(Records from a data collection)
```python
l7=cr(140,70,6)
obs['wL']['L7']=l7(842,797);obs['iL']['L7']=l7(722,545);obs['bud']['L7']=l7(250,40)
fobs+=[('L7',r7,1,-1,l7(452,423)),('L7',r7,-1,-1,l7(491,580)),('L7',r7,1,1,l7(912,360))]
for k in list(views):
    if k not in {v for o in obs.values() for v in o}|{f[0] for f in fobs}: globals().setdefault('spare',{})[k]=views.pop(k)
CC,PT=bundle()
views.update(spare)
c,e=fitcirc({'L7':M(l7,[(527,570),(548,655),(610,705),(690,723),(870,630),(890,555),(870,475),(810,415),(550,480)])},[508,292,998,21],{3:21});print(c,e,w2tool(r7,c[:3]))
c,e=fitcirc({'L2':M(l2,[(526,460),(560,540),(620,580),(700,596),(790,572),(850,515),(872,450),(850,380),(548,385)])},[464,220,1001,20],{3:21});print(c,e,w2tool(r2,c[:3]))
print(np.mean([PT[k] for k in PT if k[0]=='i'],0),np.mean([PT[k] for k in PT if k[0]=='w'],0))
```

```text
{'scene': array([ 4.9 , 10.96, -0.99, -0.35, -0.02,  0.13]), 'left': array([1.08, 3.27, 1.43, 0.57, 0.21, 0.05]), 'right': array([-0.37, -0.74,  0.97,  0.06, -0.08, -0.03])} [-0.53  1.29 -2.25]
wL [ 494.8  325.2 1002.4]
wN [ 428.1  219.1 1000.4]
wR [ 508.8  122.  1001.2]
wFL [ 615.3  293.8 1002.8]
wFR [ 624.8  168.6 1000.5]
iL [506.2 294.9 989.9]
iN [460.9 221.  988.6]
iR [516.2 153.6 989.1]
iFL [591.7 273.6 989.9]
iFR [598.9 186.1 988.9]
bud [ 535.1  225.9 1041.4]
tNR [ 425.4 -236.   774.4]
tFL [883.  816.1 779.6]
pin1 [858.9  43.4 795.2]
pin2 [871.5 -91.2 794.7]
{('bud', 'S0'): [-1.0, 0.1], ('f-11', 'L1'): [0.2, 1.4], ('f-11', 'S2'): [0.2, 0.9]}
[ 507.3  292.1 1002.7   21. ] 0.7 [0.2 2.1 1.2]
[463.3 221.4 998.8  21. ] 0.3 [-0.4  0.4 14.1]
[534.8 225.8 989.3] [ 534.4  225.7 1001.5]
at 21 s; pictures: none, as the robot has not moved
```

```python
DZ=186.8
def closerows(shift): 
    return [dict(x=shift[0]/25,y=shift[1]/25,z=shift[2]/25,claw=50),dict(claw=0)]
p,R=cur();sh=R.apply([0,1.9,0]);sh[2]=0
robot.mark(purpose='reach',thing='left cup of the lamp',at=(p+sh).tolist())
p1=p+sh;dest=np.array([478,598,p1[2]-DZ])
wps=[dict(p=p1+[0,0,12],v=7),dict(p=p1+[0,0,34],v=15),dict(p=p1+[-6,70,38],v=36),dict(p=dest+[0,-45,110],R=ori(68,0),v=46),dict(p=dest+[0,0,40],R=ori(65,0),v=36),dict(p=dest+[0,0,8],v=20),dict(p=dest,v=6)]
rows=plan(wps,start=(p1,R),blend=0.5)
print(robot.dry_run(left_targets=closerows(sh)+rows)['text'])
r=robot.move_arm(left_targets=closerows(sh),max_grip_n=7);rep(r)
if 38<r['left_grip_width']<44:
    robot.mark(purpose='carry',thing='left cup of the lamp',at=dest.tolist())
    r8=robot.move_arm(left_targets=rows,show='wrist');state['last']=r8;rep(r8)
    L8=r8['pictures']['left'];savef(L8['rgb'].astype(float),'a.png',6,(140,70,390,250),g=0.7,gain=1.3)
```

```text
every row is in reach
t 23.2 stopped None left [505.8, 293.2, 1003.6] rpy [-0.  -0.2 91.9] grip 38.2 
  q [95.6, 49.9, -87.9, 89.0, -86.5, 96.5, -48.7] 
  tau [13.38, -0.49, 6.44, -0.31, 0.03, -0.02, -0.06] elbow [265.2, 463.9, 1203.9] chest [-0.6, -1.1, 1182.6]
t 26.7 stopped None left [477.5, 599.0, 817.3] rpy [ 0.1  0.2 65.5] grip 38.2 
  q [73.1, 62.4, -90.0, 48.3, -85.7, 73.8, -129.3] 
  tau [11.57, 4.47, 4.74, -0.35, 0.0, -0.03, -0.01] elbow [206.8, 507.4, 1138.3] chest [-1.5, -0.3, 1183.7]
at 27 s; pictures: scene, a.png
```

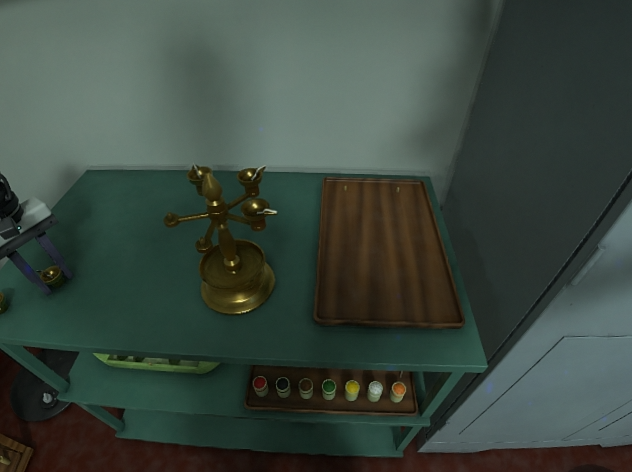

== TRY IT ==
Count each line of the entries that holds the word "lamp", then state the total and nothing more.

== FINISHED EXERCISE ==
2